RT Carinae (CD−58 3538) is a red supergiant or hypergiant variable star, located 7,000 light years away in the constellation Carina and in the Carina Nebula. The apparent magnitude varying around +9 is too faint to be visible to the naked eye.

Observational history

A visual band light curve for RT Carinae, plotted from ASAS data

In 1898 it was announced that Louisa D. Wells had discovered that the star's brightness varies. The initial variable star designation given was R Carinae, but that name was eventually given to a different star. It appears with its current name, RT Carinae, in Annie Jump Cannon's 1907 work, Second Catalogue of Variable Stars. It is catalogued as an irregular variable star, but a number of possible pulsation periods have been detected. Analysis from observations over 40 years give variations with periods of 201 and 448 days, with other studies suggesting periods of 100 and 1,400 days.

Characteristics

RT Carinae is a red supergiant with a spectral type given in the General Catalogue of Variable Stars as M2Ia-0, suggesting the star is a hypergiant or an extremely luminous supergiant.
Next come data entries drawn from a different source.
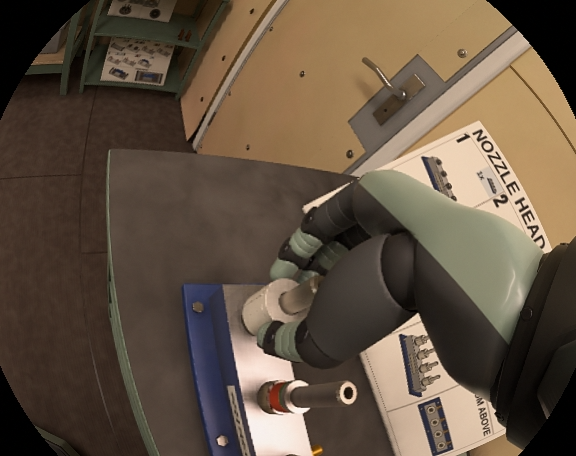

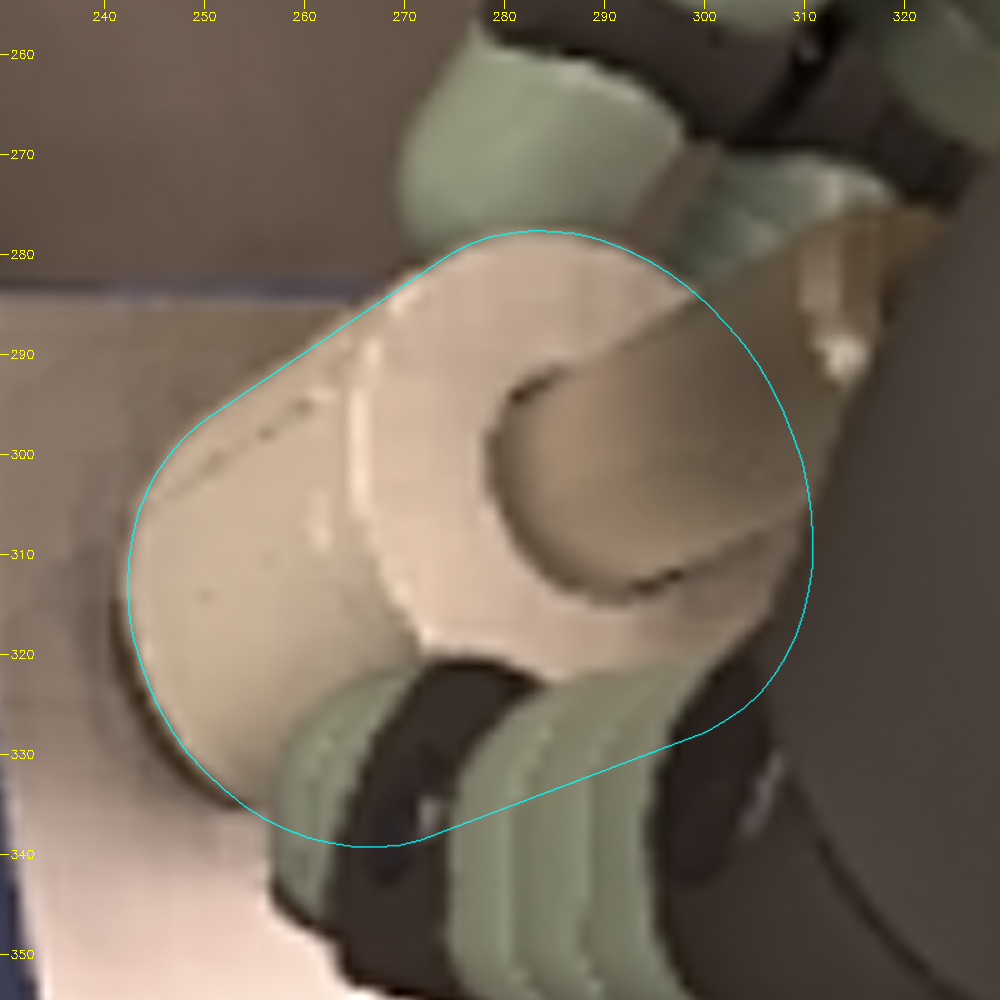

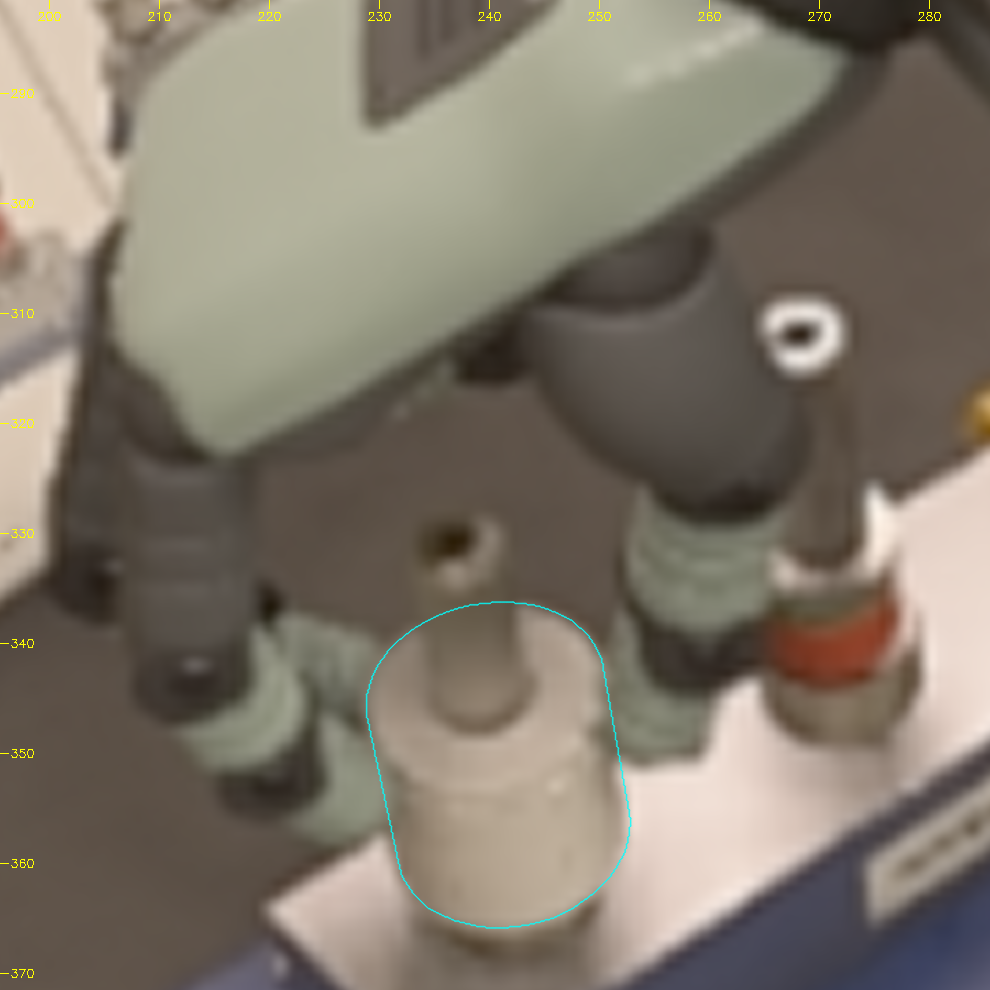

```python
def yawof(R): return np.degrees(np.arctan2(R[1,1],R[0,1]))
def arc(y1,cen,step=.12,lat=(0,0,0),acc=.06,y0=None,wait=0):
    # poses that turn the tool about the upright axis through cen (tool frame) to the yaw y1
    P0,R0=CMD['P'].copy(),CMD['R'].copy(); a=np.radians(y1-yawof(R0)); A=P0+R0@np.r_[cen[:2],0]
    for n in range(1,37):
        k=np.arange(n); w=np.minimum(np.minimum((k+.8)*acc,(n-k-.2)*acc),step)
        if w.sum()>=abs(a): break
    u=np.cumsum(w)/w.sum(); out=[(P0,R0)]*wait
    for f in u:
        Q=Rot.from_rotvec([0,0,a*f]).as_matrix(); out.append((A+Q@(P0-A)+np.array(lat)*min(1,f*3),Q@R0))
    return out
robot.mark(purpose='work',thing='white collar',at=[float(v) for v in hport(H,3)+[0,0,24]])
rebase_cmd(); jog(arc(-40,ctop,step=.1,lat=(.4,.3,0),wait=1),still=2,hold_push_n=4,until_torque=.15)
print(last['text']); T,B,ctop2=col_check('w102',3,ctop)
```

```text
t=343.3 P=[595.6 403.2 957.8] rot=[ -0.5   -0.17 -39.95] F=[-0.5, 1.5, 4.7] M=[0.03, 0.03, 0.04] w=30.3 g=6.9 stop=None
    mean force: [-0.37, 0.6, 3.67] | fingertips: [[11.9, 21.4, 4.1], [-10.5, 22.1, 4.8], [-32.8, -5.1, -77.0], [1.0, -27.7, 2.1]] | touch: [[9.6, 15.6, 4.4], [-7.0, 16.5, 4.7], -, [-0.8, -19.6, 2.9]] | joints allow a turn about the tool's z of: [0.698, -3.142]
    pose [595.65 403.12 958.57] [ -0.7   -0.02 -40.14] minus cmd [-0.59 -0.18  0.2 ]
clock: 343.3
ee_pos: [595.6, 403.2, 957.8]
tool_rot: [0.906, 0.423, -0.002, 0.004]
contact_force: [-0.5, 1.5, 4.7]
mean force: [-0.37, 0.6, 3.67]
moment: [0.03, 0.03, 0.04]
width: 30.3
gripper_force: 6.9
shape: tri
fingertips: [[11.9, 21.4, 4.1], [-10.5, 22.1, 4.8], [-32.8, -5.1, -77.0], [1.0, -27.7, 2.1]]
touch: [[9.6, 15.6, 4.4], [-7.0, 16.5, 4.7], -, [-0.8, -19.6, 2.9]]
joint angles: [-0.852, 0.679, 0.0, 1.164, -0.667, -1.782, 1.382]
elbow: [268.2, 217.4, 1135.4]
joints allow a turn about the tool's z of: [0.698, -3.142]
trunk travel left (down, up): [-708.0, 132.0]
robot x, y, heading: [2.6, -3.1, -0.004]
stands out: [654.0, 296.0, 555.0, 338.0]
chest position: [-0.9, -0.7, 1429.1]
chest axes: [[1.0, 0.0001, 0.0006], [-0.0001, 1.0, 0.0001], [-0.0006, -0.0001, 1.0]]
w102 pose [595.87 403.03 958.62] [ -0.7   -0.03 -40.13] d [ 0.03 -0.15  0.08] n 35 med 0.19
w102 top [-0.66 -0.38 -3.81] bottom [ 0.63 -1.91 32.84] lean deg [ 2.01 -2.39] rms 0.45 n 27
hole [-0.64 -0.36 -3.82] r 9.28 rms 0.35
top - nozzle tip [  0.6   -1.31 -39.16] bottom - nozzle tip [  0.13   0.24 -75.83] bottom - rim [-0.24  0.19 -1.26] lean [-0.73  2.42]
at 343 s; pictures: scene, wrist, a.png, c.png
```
It has been defined as a standard star for the MK spectral classification of M2+ Iab, which suggests the star to be an intermediate-luminosity supergiant.

The star has a temperature of 3,625 K and a radius about 1,090 times that of the Sun, with an estimated luminosity 130,000 times that of the Sun. It is close to the open cluster Trumpler 15, but is not thought to be a member. It appears to be surrounded by a dusty nebula, possibly material ejected from the star itself.